Un brutto silenzio

La caccia | Trasmessa il: 04/20/2008


    Sarà stato sicuramente un caso, più che la manifestazione di una intenzionale volontà di offendere, il fatto che il giorno stesso in cui papa Benedetto XVI veniva solennemente ricevuto alla Casa Bianca, a Washington, in un edificio a poche centinaia di metri di distanza la Corte Suprema degli Stati Uniti emetteva una sentenza che pone fine, in pratica, alla moratoria sulle esecuzioni capitali in quel paese e sgombra il campo da qualsiasi dubbio sulla costituzionalità, e quindi l'applicabilità, della pena di morte. Una coincidenza spiacevole, hanno osservato molti commentatori americani di parte liberal, come Alan Dershowitz, docente a Harvard e principe del foro, intervistato il giorno dopo dal “Corriere della sera”, ma una coincidenza. Non sembra neanche particolarmente significativo il fatto che su sette giudici (su nove) che hanno sostenuto questa bella decisione, ben cinque siano cattolici. Laggiù il concetto, per noi così ostico, della separazione tra stato e chiesa è recepito a tal punto dalla cultura corrente che è rarissimo il caso che l'appartenenza religiosa faccia da discriminante in una decisione di natura politica. I fautori dell'iniezione letale, ahimé, sono equamente distribuiti tra cattolici e protestanti, come lo sono i suoi oppositori, ed è soltanto ovvio che in una Corte nominata in gran parte da George W. i primi prevalgano sui secondi.
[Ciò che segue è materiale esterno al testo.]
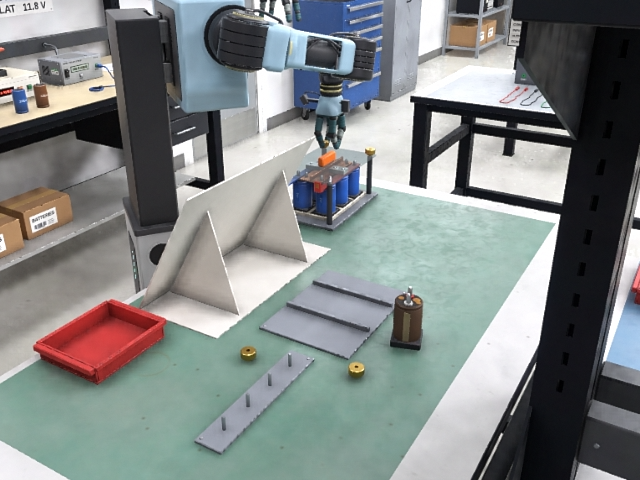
    Quello che non è stato sicuramente né un caso né una coincidenza è il fatto che il papa non abbia ritenuto di spendere una sola parola sull'argomento. È stata una decisione assolutamente conforme alla norma (alla sua norma, dico) visto che tra le tantissime cose che ha detto nei tre anni di esercizio della carica – sembrano, francamente, di più – non ricordo nessuna particolare dichiarazione contro la pena di morte, comunque somministrata. Sì, parla spesso di diritto alla vita e lo ha fatto anche mercoledì alla Casa Bianca, ma legando, come consueto, la “promozione” della vita a quella “della famiglia e del matrimonio”, una doppia endiadi che serve a ricordare a tutti che l'appello va letto esclusivamente in chiave antiabortista. Per la Chiesa e per i conservatori americani, evidentemente, la vita intesa come progetto o pura potenzialità ha un valore infinitamente maggiore della vita in quanto esperienza e coscienza di sé. D'altronde, anche il giudice Antonin Scalia, che deve essere, se ho capito bene la corrispondenza del “Corriere” in quella data, uno dei giudici cattolici favorevoli al boia, ha fatto notare come la legge canonica escluda “sempre l'aborto, solo talvolta la pena di morte”.
    Non credo valga la pena di stare a discutere su una simile maniera di considerare il diritto alla vita: sono contraddizioni, queste, che ciascuno, papa, giudice o semplice cittadino, deve smazzarsi da sé, in esclusivo rapporto con la propria coscienza. Ma certo il problema qualche parola la meriterebbe, specie da parte di chi rivendica una sorta di autorità magistrale sui valori recepiti o rifiutati dalla società contemporanea. Non mancheranno, a difesa della scelta di Sua Santità, i sostenitori dell'opportunità diplomatica di un tale silenzio, ma non è bello, lo ammetterete, che un capo spirituale si faccia dettare i suoi argomenti dalle cautele della diplomazia. Un bel tacere, come ammonisce l'antico adagio, non fu mai scritto, ma di brutti silenzi sono piene le cronache e talvolta proprio in rapporto al Successore di Pietro. Di uno in più non si sentiva, francamente, il bisogno.